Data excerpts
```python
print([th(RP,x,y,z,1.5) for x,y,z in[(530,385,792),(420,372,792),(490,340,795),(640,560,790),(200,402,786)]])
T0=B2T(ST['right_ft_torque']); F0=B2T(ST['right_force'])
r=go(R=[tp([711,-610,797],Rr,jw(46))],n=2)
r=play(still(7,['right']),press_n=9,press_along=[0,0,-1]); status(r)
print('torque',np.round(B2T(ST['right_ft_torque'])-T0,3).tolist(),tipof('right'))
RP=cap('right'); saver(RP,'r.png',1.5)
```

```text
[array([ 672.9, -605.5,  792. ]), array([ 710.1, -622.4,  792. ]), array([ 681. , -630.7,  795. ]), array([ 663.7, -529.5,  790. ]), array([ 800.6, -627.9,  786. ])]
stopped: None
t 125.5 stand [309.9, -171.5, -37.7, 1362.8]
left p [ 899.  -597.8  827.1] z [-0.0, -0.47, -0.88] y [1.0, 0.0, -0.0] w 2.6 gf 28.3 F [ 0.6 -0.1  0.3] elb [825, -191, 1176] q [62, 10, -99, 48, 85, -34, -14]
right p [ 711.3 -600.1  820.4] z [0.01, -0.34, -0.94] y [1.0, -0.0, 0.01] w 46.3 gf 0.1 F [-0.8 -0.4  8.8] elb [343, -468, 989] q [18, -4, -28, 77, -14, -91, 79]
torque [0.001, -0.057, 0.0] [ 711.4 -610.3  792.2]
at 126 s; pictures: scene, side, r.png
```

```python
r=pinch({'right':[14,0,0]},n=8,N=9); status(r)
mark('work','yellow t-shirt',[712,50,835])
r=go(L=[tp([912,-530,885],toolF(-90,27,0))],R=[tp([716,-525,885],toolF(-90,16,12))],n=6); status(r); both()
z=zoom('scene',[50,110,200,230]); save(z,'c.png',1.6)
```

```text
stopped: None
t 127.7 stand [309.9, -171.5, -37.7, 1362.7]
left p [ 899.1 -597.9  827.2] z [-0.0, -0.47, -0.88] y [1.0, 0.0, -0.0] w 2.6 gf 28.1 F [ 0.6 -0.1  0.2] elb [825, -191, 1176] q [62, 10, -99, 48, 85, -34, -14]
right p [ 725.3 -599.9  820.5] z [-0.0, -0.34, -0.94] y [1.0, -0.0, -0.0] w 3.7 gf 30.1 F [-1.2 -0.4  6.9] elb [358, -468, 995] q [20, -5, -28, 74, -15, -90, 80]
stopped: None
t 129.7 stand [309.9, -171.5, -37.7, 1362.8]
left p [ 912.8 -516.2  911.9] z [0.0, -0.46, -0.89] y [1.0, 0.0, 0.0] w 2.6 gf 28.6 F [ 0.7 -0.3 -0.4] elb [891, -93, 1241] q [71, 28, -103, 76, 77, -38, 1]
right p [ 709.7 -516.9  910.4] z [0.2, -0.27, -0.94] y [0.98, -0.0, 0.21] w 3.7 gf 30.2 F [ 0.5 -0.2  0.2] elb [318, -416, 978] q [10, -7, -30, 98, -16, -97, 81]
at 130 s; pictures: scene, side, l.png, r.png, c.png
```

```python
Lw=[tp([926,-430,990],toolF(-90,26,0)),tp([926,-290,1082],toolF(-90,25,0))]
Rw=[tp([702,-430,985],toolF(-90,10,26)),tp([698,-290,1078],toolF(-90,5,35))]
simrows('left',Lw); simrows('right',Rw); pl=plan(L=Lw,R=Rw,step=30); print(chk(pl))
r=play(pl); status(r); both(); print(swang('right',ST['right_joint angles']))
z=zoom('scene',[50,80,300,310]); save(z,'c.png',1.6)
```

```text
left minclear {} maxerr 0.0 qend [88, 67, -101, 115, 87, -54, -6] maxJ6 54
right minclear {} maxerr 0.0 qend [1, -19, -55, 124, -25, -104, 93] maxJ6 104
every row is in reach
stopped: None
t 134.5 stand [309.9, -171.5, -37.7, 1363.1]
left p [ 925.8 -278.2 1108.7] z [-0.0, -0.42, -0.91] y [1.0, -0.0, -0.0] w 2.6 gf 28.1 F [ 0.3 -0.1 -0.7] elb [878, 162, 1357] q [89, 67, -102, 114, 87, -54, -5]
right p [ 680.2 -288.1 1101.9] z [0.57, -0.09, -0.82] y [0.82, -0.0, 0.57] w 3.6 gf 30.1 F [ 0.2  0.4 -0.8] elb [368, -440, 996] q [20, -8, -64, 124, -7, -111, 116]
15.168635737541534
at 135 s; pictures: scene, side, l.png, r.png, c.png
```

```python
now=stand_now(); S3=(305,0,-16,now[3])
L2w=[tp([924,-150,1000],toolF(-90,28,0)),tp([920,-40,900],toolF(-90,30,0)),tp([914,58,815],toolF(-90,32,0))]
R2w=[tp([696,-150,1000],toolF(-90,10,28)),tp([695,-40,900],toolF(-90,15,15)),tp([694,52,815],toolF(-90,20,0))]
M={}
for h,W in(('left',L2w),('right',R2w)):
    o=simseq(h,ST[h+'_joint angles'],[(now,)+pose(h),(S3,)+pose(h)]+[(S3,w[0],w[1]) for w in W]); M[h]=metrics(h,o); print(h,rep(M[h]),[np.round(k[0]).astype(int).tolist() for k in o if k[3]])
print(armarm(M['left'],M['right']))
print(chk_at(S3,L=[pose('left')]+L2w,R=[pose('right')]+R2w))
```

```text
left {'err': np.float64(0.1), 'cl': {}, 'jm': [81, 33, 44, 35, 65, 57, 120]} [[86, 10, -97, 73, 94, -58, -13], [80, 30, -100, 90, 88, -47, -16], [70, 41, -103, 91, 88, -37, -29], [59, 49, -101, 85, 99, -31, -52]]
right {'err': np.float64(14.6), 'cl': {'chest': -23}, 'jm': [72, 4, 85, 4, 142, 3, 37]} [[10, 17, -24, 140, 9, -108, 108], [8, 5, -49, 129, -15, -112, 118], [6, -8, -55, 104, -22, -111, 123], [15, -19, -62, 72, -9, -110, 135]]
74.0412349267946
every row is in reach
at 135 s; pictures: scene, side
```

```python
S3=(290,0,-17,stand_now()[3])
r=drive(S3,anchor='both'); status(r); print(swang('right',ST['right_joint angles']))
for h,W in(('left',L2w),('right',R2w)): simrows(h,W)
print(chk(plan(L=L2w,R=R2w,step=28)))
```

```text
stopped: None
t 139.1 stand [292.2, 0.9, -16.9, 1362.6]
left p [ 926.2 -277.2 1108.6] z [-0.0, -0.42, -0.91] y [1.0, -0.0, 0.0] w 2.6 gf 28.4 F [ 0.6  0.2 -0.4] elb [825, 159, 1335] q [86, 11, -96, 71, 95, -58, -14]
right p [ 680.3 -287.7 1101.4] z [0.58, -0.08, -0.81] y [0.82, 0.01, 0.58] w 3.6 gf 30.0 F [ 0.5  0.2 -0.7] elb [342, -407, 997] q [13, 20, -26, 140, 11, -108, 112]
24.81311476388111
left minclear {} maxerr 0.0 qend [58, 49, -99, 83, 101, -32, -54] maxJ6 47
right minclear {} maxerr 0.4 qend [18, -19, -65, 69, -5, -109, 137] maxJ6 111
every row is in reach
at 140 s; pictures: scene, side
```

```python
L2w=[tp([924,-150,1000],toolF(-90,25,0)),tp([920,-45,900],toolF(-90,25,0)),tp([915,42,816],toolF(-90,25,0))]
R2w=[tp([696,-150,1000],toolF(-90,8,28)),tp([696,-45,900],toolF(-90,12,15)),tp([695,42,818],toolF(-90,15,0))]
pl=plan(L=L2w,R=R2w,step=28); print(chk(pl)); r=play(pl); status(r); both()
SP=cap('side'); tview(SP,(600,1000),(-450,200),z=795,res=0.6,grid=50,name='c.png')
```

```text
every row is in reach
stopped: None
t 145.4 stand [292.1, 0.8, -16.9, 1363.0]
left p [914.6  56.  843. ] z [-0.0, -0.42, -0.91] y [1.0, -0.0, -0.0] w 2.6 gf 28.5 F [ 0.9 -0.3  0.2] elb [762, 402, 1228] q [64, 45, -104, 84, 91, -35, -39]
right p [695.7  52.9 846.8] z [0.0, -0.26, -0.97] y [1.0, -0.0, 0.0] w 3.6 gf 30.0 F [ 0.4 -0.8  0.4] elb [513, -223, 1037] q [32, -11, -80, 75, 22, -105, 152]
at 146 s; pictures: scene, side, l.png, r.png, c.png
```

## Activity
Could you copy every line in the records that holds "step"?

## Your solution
simrows('left',Lw); simrows('right',Rw); pl=plan(L=Lw,R=Rw,step=30); print(chk(pl))
print(chk(plan(L=L2w,R=R2w,step=28)))
pl=plan(L=L2w,R=R2w,step=28); print(chk(pl)); r=play(pl); status(r); both()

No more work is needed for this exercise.